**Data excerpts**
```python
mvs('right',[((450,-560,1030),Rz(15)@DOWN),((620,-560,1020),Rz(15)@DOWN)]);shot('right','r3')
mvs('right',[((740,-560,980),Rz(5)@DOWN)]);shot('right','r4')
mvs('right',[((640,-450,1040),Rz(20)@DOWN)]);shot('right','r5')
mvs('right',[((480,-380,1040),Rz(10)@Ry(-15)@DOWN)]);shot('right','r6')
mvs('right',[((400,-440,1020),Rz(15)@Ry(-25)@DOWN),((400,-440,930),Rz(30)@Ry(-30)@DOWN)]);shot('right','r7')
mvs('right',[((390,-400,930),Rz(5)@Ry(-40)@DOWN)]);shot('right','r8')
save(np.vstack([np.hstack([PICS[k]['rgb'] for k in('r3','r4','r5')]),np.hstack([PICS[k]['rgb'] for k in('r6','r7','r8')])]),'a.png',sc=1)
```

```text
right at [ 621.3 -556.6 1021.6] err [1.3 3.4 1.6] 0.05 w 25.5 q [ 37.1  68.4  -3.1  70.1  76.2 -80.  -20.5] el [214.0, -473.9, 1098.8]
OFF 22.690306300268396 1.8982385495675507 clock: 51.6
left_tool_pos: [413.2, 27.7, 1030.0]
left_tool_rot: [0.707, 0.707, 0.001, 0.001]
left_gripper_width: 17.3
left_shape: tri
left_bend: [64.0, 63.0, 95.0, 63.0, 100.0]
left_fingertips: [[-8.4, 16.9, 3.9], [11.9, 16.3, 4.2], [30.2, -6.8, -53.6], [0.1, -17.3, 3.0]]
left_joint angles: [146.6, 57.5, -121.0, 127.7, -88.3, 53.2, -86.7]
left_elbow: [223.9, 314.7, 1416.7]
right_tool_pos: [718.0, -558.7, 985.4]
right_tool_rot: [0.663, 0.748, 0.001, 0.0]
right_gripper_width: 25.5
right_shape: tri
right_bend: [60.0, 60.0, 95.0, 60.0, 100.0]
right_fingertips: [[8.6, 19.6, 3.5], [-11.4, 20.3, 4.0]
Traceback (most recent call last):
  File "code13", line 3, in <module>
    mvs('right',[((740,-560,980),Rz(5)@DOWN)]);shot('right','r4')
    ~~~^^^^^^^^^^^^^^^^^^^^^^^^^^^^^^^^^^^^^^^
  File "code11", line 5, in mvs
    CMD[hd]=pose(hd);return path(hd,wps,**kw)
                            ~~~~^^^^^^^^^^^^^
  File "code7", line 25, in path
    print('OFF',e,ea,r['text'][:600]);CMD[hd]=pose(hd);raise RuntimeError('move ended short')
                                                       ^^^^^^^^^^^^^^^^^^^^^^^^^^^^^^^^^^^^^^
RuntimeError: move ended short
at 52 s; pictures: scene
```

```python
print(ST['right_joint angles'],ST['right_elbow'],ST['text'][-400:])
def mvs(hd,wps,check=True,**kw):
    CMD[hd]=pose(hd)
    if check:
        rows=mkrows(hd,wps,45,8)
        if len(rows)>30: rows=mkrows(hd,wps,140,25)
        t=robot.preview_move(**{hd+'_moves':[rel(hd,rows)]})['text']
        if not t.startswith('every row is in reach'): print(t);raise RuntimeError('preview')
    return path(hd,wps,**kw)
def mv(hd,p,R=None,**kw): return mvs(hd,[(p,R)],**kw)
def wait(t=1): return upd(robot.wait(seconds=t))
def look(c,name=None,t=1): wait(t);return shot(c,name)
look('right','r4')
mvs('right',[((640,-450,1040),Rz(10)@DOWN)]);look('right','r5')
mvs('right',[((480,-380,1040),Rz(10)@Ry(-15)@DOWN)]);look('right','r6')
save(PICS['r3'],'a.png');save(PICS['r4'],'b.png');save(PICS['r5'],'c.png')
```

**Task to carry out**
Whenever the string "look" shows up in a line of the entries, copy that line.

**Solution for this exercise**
def look(c,name=None,t=1): wait(t);return shot(c,name)
look('right','r4')
mvs('right',[((640,-450,1040),Rz(10)@DOWN)]);look('right','r5')
mvs('right',[((480,-380,1040),Rz(10)@Ry(-15)@DOWN)]);look('right','r6')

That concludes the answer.